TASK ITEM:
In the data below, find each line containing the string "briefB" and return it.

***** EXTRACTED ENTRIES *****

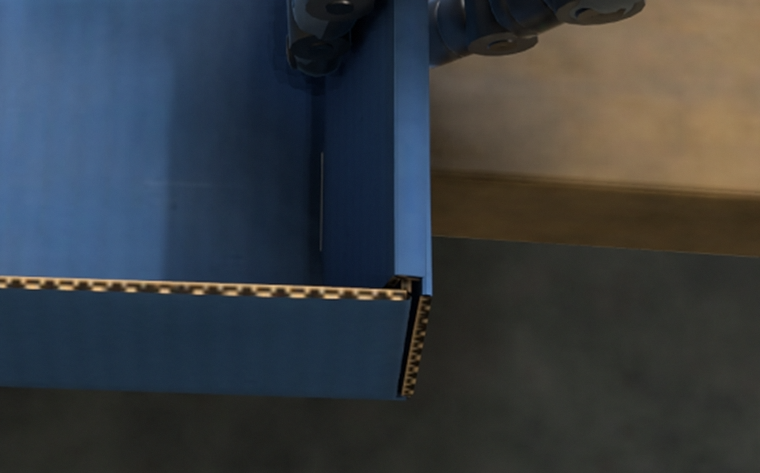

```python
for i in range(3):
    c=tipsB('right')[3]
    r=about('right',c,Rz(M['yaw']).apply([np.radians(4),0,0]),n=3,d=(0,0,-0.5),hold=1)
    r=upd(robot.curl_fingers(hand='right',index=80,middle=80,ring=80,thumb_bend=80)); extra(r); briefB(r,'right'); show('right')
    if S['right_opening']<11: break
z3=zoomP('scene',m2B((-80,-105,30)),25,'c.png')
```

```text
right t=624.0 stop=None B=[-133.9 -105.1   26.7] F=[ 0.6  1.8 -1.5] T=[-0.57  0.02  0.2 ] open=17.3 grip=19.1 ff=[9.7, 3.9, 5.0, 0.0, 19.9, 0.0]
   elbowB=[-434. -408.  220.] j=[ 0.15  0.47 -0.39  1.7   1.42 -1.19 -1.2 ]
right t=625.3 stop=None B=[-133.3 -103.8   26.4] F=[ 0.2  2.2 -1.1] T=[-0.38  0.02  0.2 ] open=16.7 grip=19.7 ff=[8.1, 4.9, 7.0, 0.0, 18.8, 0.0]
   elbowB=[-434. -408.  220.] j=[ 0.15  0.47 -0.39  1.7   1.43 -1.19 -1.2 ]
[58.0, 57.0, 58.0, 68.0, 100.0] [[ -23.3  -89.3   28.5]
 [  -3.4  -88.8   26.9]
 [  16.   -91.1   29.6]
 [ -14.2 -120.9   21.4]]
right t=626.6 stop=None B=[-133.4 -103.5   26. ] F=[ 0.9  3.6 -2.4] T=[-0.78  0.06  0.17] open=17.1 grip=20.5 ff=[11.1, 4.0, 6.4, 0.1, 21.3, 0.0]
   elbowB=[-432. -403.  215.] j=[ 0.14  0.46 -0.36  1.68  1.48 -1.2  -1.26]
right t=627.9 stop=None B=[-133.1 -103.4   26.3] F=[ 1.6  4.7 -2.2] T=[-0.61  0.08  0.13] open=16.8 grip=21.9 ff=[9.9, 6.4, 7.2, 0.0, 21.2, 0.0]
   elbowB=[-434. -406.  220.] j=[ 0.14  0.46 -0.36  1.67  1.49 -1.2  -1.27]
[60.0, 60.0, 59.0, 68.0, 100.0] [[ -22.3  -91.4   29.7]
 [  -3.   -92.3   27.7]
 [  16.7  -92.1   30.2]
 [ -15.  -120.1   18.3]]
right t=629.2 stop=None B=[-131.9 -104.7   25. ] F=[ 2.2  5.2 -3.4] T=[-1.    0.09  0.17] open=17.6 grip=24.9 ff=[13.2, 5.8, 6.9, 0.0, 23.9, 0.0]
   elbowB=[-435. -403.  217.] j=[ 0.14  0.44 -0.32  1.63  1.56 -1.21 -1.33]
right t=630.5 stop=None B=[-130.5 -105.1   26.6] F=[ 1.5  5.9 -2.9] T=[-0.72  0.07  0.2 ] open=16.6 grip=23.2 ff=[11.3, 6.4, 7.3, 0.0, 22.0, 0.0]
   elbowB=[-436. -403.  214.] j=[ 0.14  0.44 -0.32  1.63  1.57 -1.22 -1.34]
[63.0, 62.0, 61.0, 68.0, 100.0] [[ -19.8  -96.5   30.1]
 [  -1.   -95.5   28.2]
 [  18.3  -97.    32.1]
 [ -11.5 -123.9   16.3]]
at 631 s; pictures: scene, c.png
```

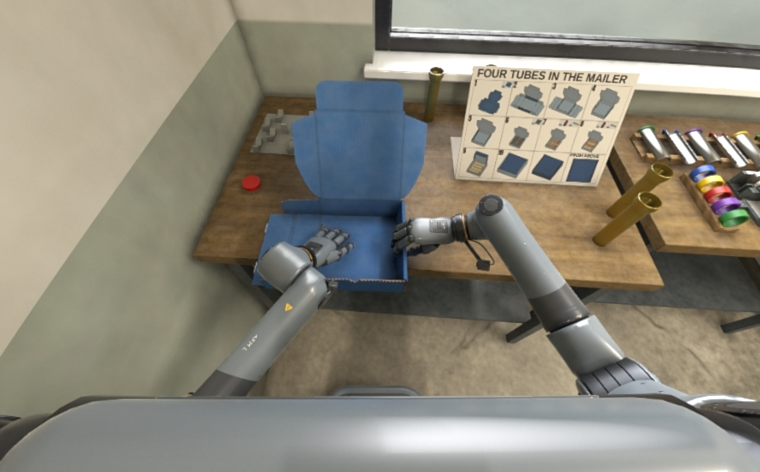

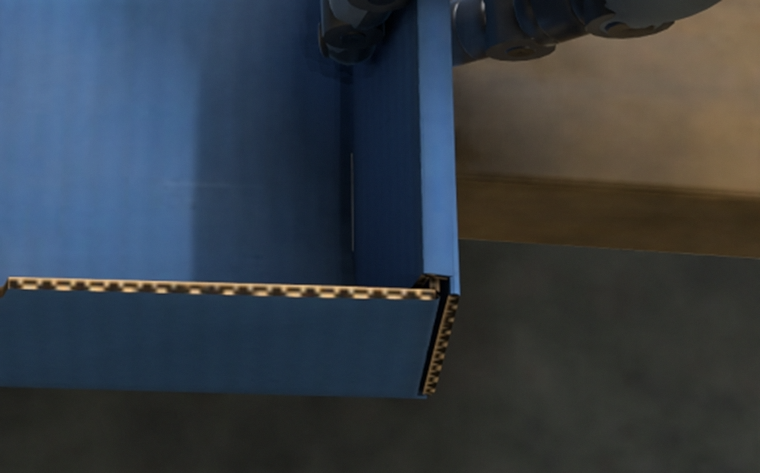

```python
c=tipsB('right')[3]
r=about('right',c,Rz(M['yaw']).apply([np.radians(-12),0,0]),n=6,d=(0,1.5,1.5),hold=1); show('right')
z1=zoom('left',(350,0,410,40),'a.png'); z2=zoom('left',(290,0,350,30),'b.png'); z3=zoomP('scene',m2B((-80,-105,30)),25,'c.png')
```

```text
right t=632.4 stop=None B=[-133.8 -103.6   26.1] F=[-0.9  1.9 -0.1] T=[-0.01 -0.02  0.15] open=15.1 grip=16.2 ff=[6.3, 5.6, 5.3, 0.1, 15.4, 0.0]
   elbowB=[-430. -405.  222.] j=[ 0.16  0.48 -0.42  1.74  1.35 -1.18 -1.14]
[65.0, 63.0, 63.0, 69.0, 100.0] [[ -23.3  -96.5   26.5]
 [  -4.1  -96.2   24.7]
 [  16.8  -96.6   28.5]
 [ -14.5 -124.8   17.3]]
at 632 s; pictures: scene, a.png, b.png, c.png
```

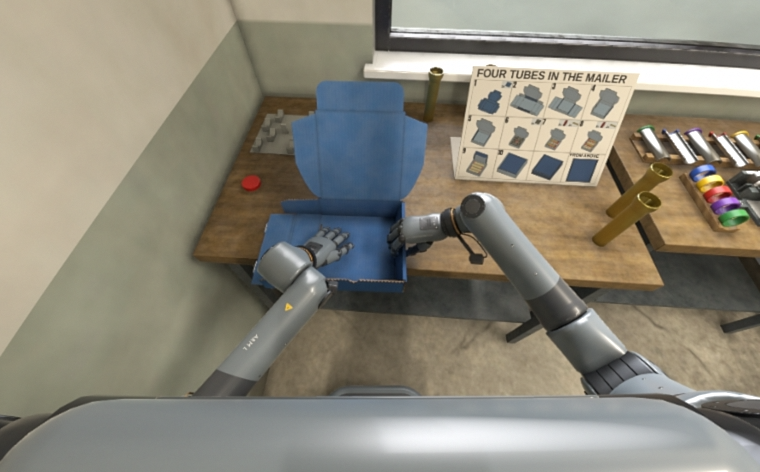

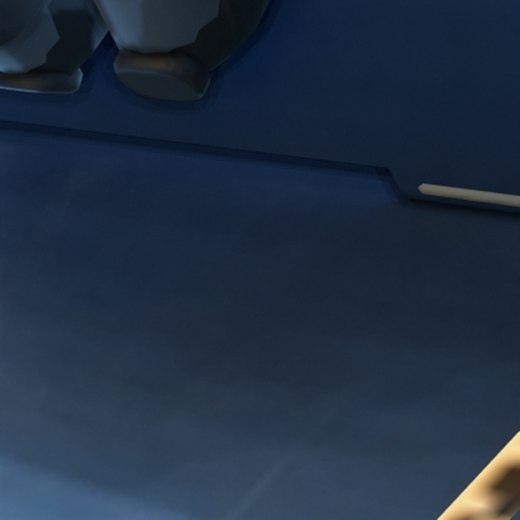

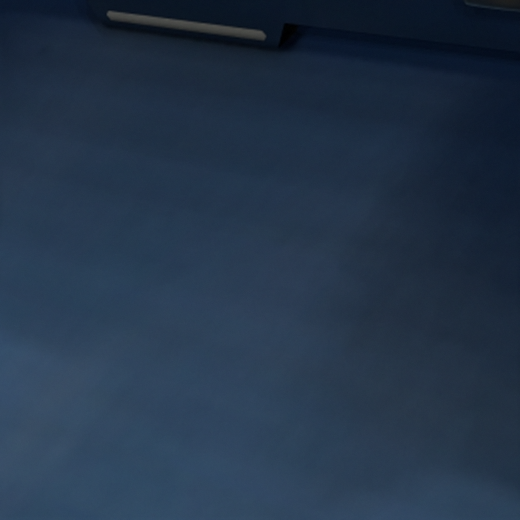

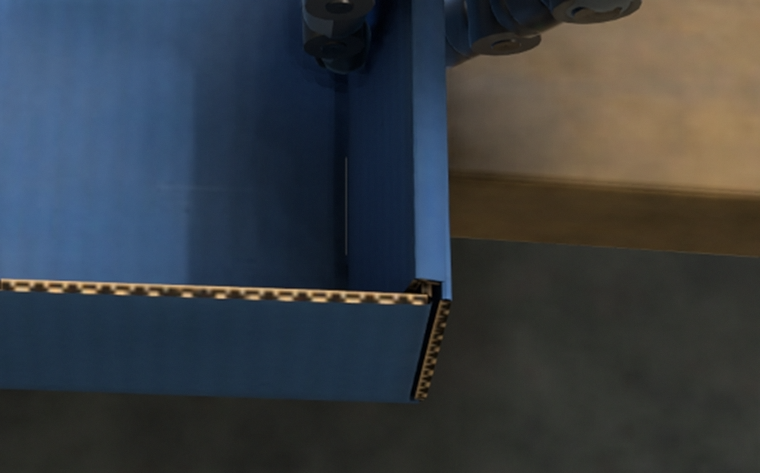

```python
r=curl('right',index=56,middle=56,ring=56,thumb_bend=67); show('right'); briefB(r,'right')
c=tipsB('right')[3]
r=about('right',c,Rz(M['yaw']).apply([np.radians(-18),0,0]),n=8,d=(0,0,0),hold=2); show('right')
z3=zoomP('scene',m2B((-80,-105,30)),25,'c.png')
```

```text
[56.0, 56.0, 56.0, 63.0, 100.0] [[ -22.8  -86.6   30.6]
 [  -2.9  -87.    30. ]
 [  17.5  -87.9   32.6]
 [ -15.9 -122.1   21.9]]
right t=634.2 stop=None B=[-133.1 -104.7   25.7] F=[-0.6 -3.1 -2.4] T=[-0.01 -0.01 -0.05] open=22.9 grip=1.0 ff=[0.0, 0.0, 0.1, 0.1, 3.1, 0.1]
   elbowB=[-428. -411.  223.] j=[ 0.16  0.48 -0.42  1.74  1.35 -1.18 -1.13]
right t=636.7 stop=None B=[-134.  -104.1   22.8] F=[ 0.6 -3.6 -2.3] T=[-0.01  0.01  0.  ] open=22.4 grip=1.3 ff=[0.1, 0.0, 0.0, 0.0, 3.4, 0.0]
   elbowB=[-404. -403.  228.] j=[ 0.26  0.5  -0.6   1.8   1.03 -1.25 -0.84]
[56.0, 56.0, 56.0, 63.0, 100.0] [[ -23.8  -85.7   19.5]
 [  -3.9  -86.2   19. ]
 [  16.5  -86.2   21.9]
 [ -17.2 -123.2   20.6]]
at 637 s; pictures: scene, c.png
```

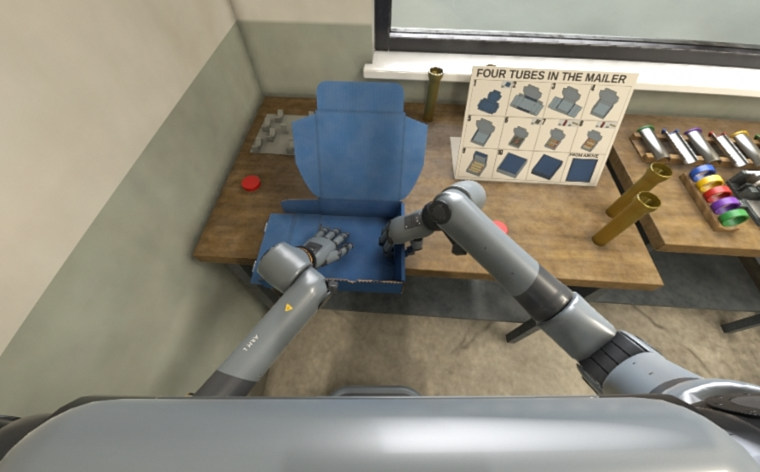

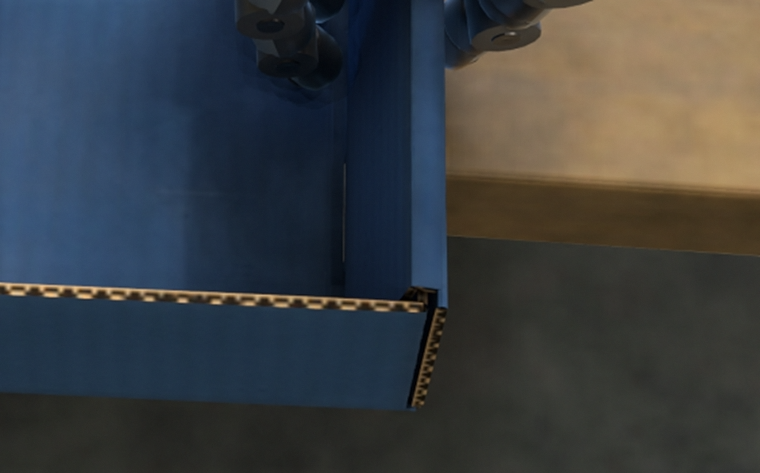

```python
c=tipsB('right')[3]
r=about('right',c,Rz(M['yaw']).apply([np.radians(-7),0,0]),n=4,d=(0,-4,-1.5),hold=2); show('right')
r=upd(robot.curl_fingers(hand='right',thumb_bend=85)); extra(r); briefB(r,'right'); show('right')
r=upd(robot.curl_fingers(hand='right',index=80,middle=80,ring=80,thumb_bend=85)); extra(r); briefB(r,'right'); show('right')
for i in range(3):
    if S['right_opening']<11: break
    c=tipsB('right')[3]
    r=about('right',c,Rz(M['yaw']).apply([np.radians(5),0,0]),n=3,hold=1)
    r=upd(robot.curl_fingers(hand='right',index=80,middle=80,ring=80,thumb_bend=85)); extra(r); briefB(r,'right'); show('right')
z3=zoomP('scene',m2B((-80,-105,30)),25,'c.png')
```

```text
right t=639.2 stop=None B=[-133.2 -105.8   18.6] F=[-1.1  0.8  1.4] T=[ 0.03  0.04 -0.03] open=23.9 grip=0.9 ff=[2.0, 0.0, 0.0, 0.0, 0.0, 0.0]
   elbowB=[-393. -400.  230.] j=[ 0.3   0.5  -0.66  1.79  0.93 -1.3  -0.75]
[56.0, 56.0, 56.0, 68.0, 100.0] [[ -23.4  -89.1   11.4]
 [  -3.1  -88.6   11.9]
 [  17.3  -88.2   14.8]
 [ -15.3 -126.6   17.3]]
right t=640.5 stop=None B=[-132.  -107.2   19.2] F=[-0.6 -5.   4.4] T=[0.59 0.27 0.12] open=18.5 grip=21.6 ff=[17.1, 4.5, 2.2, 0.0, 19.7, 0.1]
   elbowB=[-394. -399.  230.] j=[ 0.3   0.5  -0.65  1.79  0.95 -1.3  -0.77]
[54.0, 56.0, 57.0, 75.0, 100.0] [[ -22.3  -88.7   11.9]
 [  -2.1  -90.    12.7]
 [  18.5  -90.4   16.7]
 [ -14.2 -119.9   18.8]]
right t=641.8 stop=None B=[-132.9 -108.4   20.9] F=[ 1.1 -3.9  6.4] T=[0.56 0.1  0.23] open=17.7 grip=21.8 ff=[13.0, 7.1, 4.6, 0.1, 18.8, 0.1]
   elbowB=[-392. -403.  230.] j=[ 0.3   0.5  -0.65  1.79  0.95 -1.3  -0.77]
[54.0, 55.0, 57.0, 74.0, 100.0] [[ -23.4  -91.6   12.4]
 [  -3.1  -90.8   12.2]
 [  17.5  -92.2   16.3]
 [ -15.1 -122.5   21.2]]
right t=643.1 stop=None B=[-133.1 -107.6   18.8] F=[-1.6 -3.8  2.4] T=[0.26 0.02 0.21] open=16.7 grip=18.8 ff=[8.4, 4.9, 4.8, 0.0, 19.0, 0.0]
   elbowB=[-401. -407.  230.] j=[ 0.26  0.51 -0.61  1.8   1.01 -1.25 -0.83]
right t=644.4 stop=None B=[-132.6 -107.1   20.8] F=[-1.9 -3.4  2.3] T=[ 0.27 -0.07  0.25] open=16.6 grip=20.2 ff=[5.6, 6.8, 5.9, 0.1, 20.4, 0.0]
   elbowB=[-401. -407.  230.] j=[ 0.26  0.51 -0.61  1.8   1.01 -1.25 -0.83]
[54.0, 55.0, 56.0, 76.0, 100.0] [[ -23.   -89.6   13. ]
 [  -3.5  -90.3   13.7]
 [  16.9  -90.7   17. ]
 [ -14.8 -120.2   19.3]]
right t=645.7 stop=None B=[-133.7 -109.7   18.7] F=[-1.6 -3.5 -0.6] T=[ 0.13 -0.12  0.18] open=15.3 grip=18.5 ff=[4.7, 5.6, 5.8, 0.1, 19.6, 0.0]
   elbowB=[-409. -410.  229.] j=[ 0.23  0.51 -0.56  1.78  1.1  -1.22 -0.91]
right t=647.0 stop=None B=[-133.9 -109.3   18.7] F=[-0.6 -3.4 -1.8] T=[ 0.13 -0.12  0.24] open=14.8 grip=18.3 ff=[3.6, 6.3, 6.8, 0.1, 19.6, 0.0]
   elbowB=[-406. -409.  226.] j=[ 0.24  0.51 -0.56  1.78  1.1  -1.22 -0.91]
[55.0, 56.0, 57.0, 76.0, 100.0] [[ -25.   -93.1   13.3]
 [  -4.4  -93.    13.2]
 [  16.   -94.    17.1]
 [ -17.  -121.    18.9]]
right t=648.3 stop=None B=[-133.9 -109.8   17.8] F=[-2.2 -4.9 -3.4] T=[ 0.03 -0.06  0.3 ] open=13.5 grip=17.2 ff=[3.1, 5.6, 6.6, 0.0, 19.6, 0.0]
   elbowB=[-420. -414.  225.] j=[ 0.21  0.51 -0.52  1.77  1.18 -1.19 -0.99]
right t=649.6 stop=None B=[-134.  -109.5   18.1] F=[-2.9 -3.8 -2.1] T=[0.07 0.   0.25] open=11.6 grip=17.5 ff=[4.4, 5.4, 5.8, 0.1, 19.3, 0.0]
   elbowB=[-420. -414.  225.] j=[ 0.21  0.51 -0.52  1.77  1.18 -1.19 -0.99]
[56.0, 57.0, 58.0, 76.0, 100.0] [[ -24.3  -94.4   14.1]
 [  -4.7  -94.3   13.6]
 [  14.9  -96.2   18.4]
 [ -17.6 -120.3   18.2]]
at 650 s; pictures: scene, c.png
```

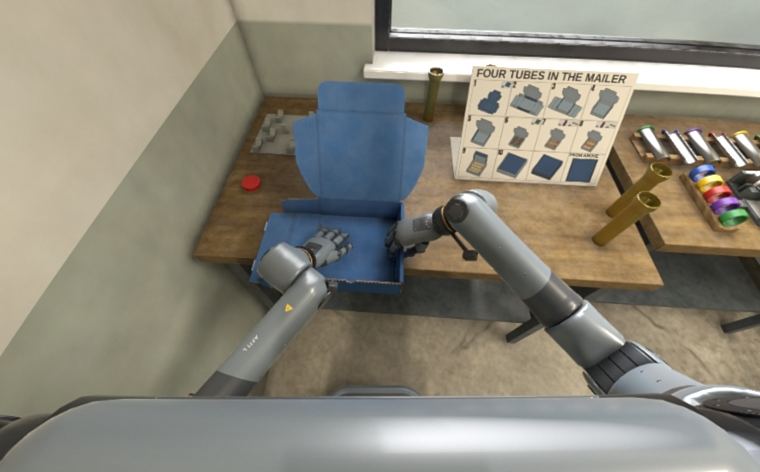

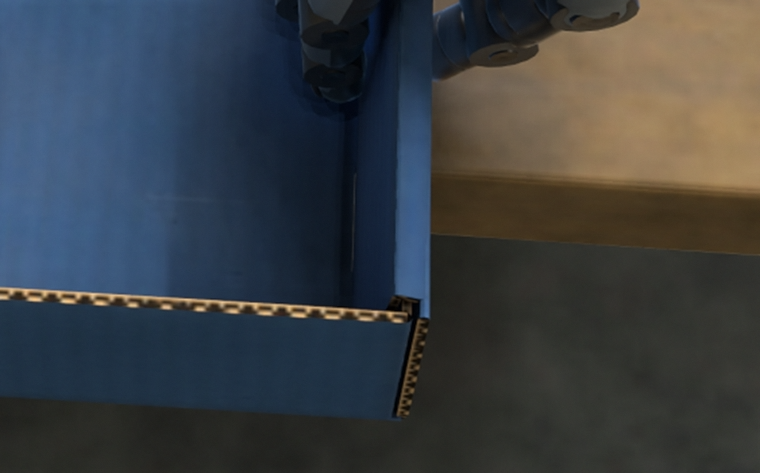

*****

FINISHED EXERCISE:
    r=upd(robot.curl_fingers(hand='right',index=80,middle=80,ring=80,thumb_bend=80)); extra(r); briefB(r,'right'); show('right')
r=curl('right',index=56,middle=56,ring=56,thumb_bend=67); show('right'); briefB(r,'right')
r=upd(robot.curl_fingers(hand='right',thumb_bend=85)); extra(r); briefB(r,'right'); show('right')
r=upd(robot.curl_fingers(hand='right',index=80,middle=80,ring=80,thumb_bend=85)); extra(r); briefB(r,'right'); show('right')
    r=upd(robot.curl_fingers(hand='right',index=80,middle=80,ring=80,thumb_bend=85)); extra(r); briefB(r,'right'); show('right')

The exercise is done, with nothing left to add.